Rina, the sixth hurricane in the Atlantic this year, is not expected to threaten Mexico's oil-producing region in the Gulf of Mexico.

Rina, currently a Category Two hurricane on the Saffir-Simpson intensity scale, was located 280 miles east southeast of Chetumal, Mexico, with maximum sustained winds of 105 mph, the forecasters said.

"Strengthening is forecast during the next 48 hours,'' the Miami-based hurricane center said. "And Rina is expected to become a major hurricane by tonight.''

A major hurricane is Category 3 or higher.

Rina is expected to produce 8 to 16 inches of rainfall over the eastern Yucatan peninsula from Wednesday morning, the hurricane center said.

A storm surge will raise water levels by as much as 5 to 7 feet above normal tide levels on the coastline affected, it added.
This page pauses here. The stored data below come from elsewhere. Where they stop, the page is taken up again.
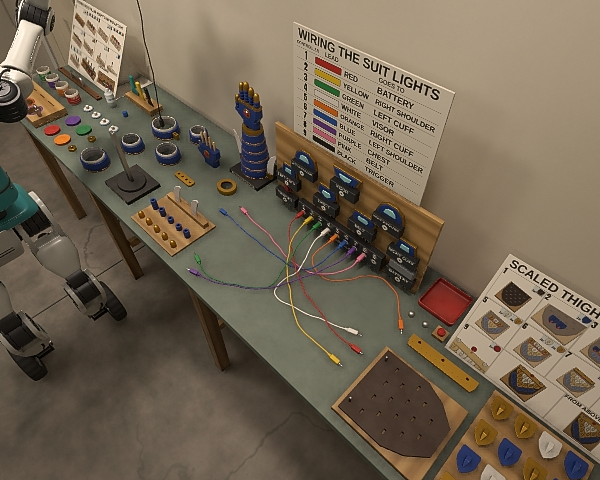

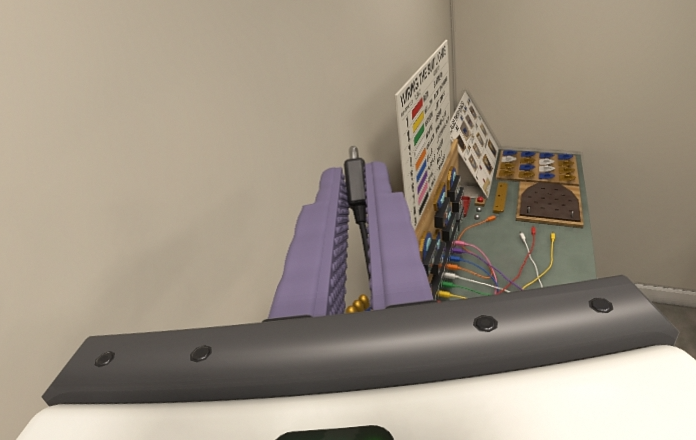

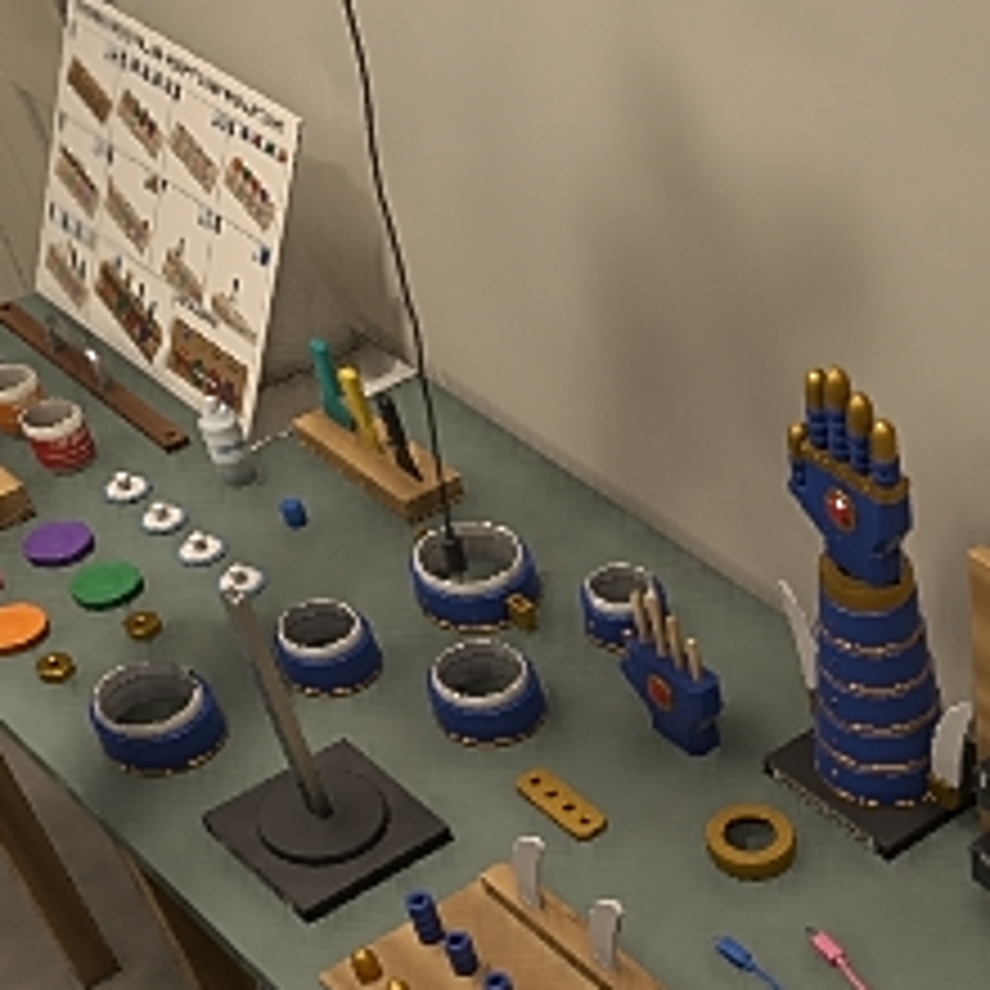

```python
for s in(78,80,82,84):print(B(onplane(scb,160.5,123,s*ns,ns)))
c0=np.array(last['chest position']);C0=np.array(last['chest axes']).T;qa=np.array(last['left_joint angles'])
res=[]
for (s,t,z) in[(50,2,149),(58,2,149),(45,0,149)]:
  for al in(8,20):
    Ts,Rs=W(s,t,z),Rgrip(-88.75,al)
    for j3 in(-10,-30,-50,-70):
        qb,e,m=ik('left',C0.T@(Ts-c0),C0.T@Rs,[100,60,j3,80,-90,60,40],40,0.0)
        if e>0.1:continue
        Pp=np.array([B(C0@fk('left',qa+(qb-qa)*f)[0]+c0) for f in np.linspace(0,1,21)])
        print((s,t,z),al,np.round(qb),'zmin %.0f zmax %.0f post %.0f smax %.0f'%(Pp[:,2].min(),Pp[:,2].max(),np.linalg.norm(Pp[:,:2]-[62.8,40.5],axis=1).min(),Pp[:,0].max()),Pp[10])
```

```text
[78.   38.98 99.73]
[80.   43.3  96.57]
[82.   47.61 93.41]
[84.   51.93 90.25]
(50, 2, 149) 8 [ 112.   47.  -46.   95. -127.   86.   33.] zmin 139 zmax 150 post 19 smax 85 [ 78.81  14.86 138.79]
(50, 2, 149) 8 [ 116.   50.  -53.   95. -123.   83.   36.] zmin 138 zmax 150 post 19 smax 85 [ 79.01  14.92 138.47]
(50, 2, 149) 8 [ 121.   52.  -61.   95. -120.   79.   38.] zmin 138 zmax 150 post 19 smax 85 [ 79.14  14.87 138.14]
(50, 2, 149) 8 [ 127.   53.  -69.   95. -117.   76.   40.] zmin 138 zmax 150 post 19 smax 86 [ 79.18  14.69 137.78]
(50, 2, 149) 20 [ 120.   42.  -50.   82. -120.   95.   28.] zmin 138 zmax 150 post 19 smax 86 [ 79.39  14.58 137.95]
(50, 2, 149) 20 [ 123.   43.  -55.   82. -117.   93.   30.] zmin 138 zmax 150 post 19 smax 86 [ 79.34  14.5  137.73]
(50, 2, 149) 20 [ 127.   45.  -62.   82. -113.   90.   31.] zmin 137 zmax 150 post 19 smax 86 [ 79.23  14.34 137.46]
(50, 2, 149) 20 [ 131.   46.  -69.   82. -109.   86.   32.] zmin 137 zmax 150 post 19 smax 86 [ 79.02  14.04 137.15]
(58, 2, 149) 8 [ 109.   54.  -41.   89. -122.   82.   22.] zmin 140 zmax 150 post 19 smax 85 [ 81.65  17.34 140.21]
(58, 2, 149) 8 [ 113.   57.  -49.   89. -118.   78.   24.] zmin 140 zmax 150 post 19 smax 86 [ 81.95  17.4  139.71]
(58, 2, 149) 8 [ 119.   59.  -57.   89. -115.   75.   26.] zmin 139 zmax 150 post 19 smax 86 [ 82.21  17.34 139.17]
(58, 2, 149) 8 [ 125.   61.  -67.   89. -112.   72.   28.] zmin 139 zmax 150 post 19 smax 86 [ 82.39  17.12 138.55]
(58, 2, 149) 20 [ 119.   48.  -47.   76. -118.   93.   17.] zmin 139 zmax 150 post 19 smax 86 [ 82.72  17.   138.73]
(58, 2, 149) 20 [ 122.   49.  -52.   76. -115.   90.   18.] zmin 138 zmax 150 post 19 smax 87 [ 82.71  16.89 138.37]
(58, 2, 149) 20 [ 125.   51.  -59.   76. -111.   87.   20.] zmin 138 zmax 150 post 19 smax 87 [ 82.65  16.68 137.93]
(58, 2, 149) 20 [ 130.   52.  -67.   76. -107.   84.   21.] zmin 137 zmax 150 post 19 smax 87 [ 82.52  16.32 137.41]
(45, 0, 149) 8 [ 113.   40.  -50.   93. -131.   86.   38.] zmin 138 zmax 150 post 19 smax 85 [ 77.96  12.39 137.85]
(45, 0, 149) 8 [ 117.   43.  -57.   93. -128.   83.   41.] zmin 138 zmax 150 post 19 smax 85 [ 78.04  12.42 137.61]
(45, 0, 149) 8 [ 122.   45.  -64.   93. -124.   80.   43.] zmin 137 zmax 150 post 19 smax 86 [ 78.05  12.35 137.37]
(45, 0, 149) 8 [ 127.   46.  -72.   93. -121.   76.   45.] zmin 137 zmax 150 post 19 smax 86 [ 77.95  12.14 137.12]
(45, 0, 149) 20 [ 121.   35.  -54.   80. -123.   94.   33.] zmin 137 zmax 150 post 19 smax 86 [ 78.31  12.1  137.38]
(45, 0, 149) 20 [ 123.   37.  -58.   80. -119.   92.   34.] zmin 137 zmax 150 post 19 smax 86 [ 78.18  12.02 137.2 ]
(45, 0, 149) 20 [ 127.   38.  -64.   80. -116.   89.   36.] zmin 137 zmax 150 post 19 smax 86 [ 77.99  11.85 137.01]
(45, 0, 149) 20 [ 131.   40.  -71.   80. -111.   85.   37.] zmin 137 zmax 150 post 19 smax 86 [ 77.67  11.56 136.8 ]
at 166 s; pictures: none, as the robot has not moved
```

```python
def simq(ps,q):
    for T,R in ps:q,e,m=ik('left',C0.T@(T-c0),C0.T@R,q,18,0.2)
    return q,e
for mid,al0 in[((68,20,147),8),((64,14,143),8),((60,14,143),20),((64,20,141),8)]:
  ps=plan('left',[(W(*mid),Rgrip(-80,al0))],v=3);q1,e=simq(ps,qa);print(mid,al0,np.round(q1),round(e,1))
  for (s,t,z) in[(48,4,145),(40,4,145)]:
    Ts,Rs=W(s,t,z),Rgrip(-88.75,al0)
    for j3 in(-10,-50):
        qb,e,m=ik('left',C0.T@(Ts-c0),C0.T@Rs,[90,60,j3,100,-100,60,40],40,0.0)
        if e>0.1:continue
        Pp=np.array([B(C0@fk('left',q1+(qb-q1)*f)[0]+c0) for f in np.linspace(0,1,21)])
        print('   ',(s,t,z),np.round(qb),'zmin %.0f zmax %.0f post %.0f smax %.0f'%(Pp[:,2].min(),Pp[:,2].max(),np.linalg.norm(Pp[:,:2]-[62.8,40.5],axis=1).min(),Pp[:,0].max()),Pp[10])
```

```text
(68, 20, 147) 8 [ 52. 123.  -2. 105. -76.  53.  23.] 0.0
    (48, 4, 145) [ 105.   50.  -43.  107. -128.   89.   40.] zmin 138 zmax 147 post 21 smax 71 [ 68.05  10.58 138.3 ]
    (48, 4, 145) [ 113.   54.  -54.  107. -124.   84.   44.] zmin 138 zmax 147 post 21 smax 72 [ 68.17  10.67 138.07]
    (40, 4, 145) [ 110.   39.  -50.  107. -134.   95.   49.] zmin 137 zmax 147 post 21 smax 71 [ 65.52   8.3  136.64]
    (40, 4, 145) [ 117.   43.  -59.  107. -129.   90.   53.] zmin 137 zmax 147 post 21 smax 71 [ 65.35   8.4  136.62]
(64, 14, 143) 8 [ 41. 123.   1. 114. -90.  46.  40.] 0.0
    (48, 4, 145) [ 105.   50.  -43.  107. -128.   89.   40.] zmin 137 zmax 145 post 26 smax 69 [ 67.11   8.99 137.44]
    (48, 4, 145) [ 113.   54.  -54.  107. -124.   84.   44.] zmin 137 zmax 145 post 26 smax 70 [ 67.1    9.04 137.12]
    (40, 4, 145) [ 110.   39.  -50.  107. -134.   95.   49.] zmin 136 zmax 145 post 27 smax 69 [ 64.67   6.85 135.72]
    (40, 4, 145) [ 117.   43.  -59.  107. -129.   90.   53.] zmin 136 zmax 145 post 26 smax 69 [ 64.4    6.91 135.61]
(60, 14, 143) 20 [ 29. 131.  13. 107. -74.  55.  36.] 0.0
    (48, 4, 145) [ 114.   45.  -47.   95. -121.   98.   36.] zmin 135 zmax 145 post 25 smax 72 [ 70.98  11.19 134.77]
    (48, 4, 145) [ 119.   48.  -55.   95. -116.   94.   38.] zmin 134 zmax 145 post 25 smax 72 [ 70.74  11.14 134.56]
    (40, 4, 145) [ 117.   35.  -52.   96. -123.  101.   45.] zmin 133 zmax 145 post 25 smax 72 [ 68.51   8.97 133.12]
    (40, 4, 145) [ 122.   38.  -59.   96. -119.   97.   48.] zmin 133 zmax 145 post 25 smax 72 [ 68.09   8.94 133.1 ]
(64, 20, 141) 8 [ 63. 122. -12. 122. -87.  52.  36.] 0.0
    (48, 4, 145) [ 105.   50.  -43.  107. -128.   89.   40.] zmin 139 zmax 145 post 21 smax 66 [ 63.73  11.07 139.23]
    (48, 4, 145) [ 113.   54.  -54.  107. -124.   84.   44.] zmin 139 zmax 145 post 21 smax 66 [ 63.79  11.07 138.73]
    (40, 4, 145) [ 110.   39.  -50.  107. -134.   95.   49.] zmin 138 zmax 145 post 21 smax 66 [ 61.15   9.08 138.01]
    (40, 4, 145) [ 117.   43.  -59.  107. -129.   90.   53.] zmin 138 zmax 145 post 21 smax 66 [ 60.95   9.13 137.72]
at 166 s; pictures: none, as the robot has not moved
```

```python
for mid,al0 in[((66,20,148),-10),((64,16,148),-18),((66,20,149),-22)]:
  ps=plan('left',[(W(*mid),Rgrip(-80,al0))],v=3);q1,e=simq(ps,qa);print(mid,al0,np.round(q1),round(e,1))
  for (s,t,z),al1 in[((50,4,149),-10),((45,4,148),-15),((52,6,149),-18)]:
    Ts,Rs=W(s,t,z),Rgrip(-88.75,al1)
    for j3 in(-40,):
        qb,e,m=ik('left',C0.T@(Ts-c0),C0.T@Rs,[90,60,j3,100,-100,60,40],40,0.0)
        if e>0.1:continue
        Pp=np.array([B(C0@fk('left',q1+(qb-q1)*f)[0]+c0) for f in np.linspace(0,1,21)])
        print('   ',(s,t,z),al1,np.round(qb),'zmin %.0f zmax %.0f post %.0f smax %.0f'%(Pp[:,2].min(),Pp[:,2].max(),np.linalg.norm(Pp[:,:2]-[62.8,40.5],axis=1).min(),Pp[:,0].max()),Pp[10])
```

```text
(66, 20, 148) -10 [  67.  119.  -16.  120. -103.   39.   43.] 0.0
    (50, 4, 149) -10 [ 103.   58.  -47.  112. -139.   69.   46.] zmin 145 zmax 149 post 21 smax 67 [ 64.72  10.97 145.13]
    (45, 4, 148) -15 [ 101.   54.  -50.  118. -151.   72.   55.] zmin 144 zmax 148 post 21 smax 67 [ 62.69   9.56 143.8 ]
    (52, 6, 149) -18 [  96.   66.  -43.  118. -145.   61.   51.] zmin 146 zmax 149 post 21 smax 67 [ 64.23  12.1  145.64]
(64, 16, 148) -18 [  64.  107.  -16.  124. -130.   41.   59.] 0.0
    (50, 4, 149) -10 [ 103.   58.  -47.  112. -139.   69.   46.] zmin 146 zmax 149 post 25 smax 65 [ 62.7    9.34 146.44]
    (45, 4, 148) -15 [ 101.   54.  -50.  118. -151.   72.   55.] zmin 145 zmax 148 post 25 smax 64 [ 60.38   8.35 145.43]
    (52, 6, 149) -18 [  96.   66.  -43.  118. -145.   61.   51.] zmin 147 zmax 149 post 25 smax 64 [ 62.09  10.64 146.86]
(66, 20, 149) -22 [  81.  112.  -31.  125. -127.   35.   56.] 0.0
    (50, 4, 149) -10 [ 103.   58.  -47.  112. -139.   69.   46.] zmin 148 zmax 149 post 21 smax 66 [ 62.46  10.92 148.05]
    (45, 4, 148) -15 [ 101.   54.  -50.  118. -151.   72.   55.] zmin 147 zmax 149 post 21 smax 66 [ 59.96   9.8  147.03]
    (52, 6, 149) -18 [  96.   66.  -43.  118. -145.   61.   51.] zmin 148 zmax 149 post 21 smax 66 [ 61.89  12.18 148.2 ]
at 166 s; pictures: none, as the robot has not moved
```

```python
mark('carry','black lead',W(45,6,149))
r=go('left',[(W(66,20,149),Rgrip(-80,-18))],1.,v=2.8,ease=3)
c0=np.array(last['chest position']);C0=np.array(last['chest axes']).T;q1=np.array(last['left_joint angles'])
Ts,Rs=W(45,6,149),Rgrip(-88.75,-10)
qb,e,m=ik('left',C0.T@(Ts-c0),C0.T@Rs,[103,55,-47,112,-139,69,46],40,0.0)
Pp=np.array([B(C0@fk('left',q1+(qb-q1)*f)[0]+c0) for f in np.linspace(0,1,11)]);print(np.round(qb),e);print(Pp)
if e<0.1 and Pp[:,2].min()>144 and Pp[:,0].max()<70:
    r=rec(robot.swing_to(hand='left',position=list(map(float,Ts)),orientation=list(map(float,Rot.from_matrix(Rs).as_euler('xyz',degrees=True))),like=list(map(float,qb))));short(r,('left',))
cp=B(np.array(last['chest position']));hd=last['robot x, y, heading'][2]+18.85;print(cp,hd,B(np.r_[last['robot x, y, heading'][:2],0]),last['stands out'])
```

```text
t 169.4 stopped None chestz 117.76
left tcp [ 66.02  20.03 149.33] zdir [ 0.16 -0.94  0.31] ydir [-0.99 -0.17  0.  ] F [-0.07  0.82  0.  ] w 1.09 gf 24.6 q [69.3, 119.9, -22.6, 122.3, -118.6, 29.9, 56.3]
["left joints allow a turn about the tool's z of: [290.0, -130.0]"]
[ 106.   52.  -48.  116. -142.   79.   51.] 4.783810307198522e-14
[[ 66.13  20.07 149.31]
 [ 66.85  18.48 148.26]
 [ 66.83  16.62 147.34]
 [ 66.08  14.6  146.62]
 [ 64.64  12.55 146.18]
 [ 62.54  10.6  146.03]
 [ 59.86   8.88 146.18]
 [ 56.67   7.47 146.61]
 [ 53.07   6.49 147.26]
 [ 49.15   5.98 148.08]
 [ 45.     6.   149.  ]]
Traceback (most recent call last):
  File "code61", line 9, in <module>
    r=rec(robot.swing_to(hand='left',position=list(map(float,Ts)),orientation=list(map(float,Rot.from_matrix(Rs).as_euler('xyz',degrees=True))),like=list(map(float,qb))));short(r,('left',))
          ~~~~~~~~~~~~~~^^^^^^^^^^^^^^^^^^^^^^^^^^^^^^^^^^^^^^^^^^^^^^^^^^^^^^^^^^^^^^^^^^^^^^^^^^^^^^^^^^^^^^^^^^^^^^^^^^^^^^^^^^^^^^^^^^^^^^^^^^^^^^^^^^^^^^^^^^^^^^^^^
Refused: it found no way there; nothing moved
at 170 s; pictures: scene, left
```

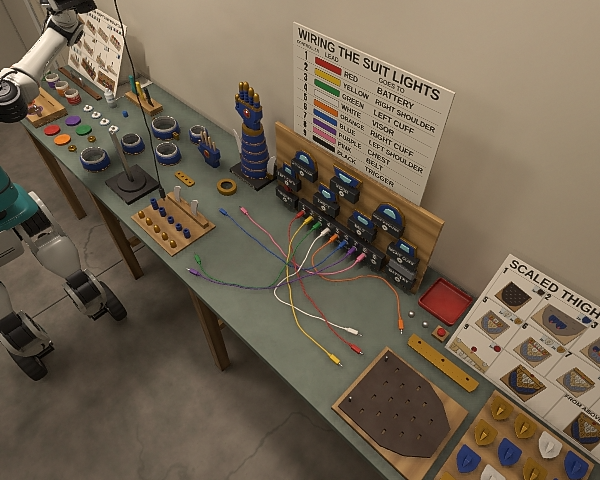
Honduras, Central America's largest coffee producer, had its coast brushed by the storm but coffee-growing areas were largely spared from more rains after major downpours last week ravaged roads and farms before the harvesting season.

On Monday, skies were clear in Guatemala -- the region's No. 2 coffee grower -- and in El Salvador, also a producer of high-quality arabica beans.

Farmers are still assessing damage from the earlier rains but national coffee associations say that infrastructure damage will be the biggest challenge.

On Monday, Arabica coffee trading on ICE Futures U.S. got a boost from concerns about Rina after two weeks of rain that killed around 100 people in Central America.